One of my observations from running Forkhead for a year or so is that despite the twisty bits being very cool when they are working it makes a surprisingly good ram-bot. This was apparent at last year’s Summer Showdown when Lawnmower ripped the forks off, and more recently at Brawl 2025 after I taped the lifty bits down for a white board to bring it back to life after it got Stratus’d.

I was looking at building a hobbyweight for the upcoming Dojo so I decided to start with the idea of a less twisty Forkhead, partly just to experience having a simpler robot for a change. :stuck_out_tongue:

The first idea was pretty much just scaled up Forkhead without the twisty bits and with some kind of lifter on the front.

After noodling around with this for a bit I couldn’t come up with a version that I liked. Part of the issue was that with the drive pods being static they are always in the way of the lifter, part of it is that with the inner drive pod walls being the chassis sides the main compartment is an awkward wedge shape too, and part of it was that it just didn’t look right.

I decided to simplify a step further and go for Forkhead without the twisty bits if all the wheels were the same size. As a bonus I wouldn’t need to make two different sizes of wheels and hubs so spares would be a lot easier to manage and the chassis parts would be more symmetrical too.

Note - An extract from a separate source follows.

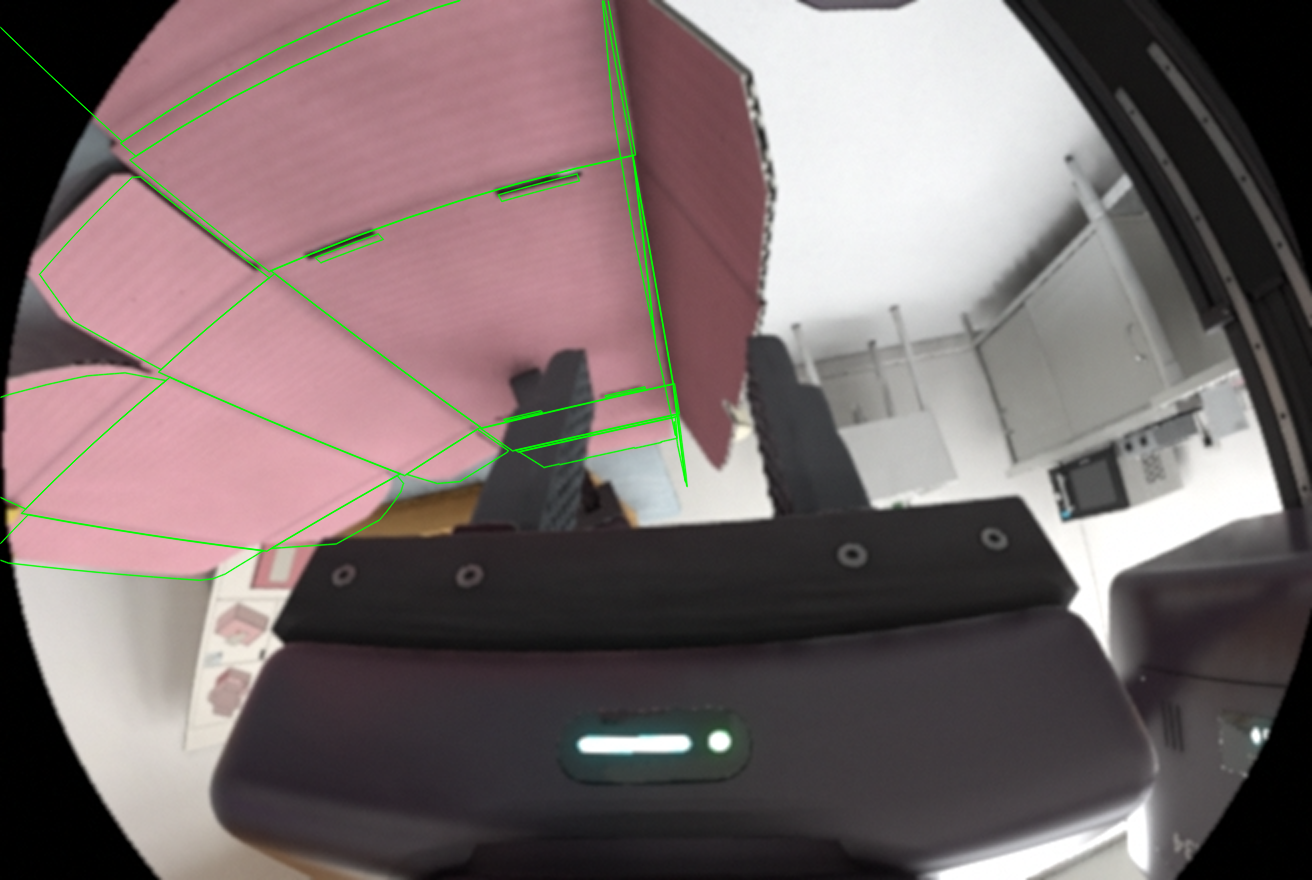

One thing I like from Forkhead but wasn’t sure how to replicate in a larger bot was the curved bum, which on Forkhead is a piece of 50mm HDPE bar, with a 30mm hole drilled through it, and then milled to make a nice single piece. Doing this for a larger bot would be stretching the capacity of the machines I have access to.

I decided to go with a straight rear bulkhead instead, and to avoid the motors being exposed all of the wheels are now indirect drive. Given that it’s going into a full combat tournament I’m hoping this will keep the drive motors nice and safe.

This version stuck around give or take a few minor tweaks - the main one being moving the front bulkhead forward further for a bit more internal space.

I was initially unsure what to use for drive or weapon motors since there’s not a ‘standard’ choice for hobbyweights, but after noodling around with this spreadsheet from Just 'Cuz Robotics I settled on some PropDrive 2835 brushless motors with a plan to frankenstein them onto some AliExpress gearboxes.

I hedged my bets on the gearboxes by buying some with brushed motors pre-installed and also buying a couple of ratios. This worked out in my favour because the ratio I was planning to use turned out to have pinions too small for the 1/8" shafts on my intended drive motors, but the other ones worked out nicely. The brushed motors were a bust - somehow even more inspid than expected - but fortunately the brushless conversion worked out well.

For the weapon I used the same calculator to select a 42mm AliExpress gearbox and an Aerodrive 4250 motor. This happened to be the last appropriately sized motor available in Hobbyking’s UK store!

The drive motors were an easy conversion - press on a 17T Mod 0.5 gear and trim the shaft slightly, all the screws fit and the only obstacle was the gears themselves being a bit tight which made me temporarily nervous I’d ordered the wrong size.

For the weapon motor I was able to press on the gear that came with the gearboxes, since both were designed for a 5mm shaft, but the adapter plate on the gearbox had the wrong hole spacing. I machined a replacement from HDPE which fit nicely.

Whilst waiting for the motors and gearboxes to arrive I got some more CAD done and machined the basic parts for the chassis. A pair of bulkheads in the centre split it into two compartments. Most of the electronics will go in the left hand compartment since there are less outrunners hungry to ingest electronics on that side.

I settled on a square hub design for the drive system with TPU wheels and cast polyurethane tyres. Apparently I was keen to scupper my plan to have one type of wheel since I designed an asymmetric tread pattern and a different mold for each side.

The hubs sit on dead shafts screwed through the chassis sides. Annoyingly this design also needs two styles of hub with slightly different bearing arrangements depending on whether the pulley is on the inside or the outside. This could probably be avoided at the expense of more space between the outside of the wheels and the drive armour.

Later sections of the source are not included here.